4 thoughts on “The Plight of Internationally Educated Nurses in Canada

  1. I am a Registered Nurse back home in Philippines and currently living here in New Brunswick,Canada for over two years now and still pursuing my Nursing profession here but it tooked me a long process in order for me to win what I’m aiming for. Spent lots of $ to get through this process. I’ve got my NNAS done and their assessment was lots of competency gaps. After getting my assessment, I applied as RN to CNO which is my regulatory board coz the English exam was waived as compared to the other regulatory board. Also, I was advised to do the exam in Toronto under touchstone or to do the bridging class to meet my competency gaps. Apparently, COVID-19 hits us and everything slowed down. I was waiting for available schedule from Touchstone for couple of months or even closed to a year now to get my exam done but all schools are closed and can’t get it done. Whilst everything slowed down i realized to add LPN assessment to NNAS and told them I am willing to pay for the additional over 200$ fee for the assessment since they have all my files with them but not willing to pay the 650$ to start a new assessment since we are encountering this pandemic but they’ve told me that I have to start another new application which cost 650USD$ again. It’s just difficult to be a nurse here in Canada and dont know what to do coz there are lots of hindrances in order for everthing to be in placed which is to be a Registered Nurse. Tons of IEN’s in Canada are stucked and can’t do their profession because of the process.. Some switched their pathways or even their jobs and didn’t continue pursuing it. I just hope that they can addressed the shortages of Nurses but we can’t join the workforce due to the hindrances. Colleagues are shouting and cying for help but what can we do, we are nothing.
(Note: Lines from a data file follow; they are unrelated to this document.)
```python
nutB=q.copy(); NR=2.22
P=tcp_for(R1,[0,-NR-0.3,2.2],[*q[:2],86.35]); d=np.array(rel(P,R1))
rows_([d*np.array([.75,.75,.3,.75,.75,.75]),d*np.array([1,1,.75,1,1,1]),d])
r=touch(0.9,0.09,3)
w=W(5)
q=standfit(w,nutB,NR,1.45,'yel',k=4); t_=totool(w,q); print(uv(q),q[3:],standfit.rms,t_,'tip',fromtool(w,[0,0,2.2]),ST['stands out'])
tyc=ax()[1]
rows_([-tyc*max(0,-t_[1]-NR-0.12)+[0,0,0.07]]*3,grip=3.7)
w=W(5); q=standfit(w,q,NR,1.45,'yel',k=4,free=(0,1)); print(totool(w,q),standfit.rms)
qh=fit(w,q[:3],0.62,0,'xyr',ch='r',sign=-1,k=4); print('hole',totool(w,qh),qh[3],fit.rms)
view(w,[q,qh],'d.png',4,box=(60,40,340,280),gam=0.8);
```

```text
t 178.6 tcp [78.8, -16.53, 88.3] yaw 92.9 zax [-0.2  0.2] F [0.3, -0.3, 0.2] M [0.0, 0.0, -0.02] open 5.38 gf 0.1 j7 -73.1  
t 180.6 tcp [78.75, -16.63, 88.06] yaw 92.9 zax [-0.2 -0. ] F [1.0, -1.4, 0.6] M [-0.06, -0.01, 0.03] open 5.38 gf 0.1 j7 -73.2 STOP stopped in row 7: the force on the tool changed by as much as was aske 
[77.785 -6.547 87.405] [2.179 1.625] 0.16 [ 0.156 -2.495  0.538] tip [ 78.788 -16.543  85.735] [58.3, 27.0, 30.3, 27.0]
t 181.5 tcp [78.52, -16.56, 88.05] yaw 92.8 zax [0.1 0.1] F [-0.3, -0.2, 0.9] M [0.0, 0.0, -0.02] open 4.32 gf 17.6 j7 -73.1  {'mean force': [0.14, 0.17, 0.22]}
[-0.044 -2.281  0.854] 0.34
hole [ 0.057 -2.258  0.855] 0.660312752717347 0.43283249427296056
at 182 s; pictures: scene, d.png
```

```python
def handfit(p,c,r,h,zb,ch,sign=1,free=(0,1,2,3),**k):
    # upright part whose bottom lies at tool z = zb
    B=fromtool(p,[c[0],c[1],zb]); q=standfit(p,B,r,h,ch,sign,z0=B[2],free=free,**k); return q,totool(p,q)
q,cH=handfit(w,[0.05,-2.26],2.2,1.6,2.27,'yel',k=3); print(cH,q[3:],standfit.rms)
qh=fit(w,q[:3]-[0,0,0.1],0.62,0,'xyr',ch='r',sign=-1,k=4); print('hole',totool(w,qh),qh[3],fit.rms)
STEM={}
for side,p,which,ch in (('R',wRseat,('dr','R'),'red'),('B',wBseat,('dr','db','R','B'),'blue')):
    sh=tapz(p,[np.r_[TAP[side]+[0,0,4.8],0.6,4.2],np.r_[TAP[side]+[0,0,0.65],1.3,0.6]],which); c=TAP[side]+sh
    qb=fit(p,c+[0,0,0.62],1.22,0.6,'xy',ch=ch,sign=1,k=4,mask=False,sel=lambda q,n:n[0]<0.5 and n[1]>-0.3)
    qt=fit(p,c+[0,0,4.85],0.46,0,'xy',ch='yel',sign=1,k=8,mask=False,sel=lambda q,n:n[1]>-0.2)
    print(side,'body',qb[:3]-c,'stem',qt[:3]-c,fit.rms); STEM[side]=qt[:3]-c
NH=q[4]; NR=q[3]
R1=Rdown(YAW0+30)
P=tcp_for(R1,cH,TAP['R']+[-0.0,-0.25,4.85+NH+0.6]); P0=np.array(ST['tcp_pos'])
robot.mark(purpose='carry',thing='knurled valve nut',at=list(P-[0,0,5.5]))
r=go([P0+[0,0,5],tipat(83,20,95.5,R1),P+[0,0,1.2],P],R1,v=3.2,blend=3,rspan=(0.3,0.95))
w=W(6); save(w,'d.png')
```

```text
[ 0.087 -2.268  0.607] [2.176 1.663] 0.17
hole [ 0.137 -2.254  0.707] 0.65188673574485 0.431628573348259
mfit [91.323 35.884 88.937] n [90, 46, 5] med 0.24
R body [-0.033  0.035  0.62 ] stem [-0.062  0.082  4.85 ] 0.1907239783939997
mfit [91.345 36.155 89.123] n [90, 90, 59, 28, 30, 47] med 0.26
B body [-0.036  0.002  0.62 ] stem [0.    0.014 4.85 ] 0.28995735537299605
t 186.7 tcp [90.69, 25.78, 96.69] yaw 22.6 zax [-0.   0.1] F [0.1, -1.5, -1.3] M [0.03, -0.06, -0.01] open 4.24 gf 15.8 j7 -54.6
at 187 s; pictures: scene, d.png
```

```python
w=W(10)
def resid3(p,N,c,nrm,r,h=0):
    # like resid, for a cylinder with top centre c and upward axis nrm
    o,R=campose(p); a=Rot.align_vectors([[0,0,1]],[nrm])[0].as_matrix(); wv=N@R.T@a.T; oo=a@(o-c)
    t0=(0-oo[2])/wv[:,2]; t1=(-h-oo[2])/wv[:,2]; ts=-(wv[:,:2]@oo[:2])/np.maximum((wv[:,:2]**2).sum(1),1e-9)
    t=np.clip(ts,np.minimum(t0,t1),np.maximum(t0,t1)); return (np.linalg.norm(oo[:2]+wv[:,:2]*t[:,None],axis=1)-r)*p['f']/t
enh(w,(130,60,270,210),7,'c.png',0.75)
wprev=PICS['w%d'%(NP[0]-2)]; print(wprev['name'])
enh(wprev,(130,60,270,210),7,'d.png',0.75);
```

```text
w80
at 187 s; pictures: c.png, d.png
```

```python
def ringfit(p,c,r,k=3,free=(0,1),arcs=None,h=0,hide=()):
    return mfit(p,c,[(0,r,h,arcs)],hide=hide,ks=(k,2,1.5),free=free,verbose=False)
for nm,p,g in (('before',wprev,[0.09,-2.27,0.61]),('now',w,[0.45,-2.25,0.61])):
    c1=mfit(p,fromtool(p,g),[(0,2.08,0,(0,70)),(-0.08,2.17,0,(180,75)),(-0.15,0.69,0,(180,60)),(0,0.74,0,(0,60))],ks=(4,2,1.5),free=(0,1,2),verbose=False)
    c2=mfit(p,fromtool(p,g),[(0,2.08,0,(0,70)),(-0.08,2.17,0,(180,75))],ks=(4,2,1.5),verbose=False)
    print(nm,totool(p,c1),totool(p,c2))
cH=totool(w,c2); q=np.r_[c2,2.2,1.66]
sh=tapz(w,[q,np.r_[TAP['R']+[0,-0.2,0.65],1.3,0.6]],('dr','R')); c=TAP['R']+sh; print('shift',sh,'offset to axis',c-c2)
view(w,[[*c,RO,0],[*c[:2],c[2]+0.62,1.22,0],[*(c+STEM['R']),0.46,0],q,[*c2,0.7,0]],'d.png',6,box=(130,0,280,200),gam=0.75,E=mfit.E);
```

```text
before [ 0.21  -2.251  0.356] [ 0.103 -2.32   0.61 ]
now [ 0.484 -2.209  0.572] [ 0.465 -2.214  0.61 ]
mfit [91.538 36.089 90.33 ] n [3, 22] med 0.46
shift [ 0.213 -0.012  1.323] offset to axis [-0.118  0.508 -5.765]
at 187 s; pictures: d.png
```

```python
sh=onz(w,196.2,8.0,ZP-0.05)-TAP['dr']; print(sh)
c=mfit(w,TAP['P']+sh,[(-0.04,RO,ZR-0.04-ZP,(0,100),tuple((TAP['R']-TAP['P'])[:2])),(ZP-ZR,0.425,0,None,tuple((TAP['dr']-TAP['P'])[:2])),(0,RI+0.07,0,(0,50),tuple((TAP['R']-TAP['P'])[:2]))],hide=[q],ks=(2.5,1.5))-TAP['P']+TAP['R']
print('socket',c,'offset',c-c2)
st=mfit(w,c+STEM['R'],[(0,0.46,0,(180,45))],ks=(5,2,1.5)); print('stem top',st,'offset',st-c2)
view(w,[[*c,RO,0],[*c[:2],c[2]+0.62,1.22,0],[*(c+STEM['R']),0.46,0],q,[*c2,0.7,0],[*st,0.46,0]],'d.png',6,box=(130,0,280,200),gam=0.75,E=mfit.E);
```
Why can’t we just be like United States process? For as long as IEN’s can passed the NCLEX exam they are recognized as Registered Nurse and can join the workforce and addressed the shortages. 🤦‍♀️🤷‍♀️

  2. Good post. In Britain, there’s a serious shortage of nurses, the National Health Service is dependent on nurses who’ve trained in other countries, and Britain’s making it as difficult as possible for them to stay. It’s insane.